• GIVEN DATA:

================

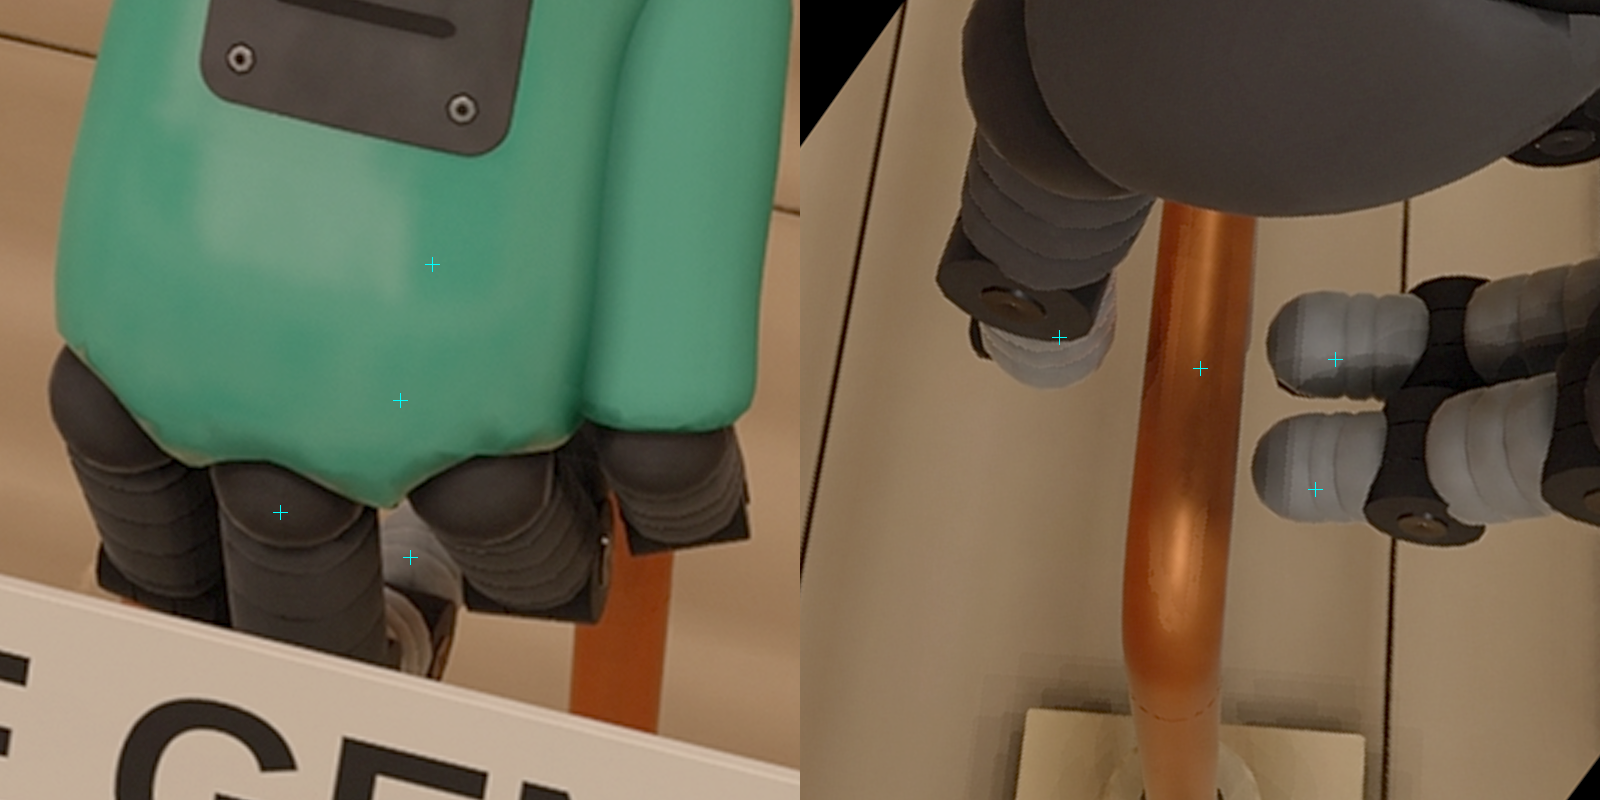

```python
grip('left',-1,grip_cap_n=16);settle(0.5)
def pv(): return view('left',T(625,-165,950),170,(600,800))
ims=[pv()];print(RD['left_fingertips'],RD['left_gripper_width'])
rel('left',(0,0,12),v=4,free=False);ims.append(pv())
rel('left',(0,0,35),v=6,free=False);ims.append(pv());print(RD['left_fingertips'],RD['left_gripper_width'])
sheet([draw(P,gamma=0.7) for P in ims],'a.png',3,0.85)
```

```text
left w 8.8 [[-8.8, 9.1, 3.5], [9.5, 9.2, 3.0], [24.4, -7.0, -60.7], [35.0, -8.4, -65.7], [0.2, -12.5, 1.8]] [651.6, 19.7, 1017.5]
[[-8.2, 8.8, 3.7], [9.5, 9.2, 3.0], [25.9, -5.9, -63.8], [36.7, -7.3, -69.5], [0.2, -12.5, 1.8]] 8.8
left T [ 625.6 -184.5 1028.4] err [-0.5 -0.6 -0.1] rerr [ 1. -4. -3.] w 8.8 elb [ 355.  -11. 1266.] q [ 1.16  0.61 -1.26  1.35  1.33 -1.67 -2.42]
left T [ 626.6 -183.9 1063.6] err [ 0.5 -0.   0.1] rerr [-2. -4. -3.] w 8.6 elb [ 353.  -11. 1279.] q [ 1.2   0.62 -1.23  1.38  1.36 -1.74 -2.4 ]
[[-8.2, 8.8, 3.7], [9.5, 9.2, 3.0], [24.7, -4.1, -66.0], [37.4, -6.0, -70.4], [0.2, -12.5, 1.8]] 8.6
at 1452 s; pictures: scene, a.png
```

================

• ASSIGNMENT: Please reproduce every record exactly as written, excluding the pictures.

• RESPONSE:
```python
grip('left',-1,grip_cap_n=16);settle(0.5)
def pv(): return view('left',T(625,-165,950),170,(600,800))
ims=[pv()];print(RD['left_fingertips'],RD['left_gripper_width'])
rel('left',(0,0,12),v=4,free=False);ims.append(pv())
rel('left',(0,0,35),v=6,free=False);ims.append(pv());print(RD['left_fingertips'],RD['left_gripper_width'])
sheet([draw(P,gamma=0.7) for P in ims],'a.png',3,0.85)
```

```text
left w 8.8 [[-8.8, 9.1, 3.5], [9.5, 9.2, 3.0], [24.4, -7.0, -60.7], [35.0, -8.4, -65.7], [0.2, -12.5, 1.8]] [651.6, 19.7, 1017.5]
[[-8.2, 8.8, 3.7], [9.5, 9.2, 3.0], [25.9, -5.9, -63.8], [36.7, -7.3, -69.5], [0.2, -12.5, 1.8]] 8.8
left T [ 625.6 -184.5 1028.4] err [-0.5 -0.6 -0.1] rerr [ 1. -4. -3.] w 8.8 elb [ 355.  -11. 1266.] q [ 1.16  0.61 -1.26  1.35  1.33 -1.67 -2.42]
left T [ 626.6 -183.9 1063.6] err [ 0.5 -0.   0.1] rerr [-2. -4. -3.] w 8.6 elb [ 353.  -11. 1279.] q [ 1.2   0.62 -1.23  1.38  1.36 -1.74 -2.4 ]
[[-8.2, 8.8, 3.7], [9.5, 9.2, 3.0], [24.7, -4.1, -66.0], [37.4, -6.0, -70.4], [0.2, -12.5, 1.8]] 8.6
at 1452 s; pictures: scene, a.png
```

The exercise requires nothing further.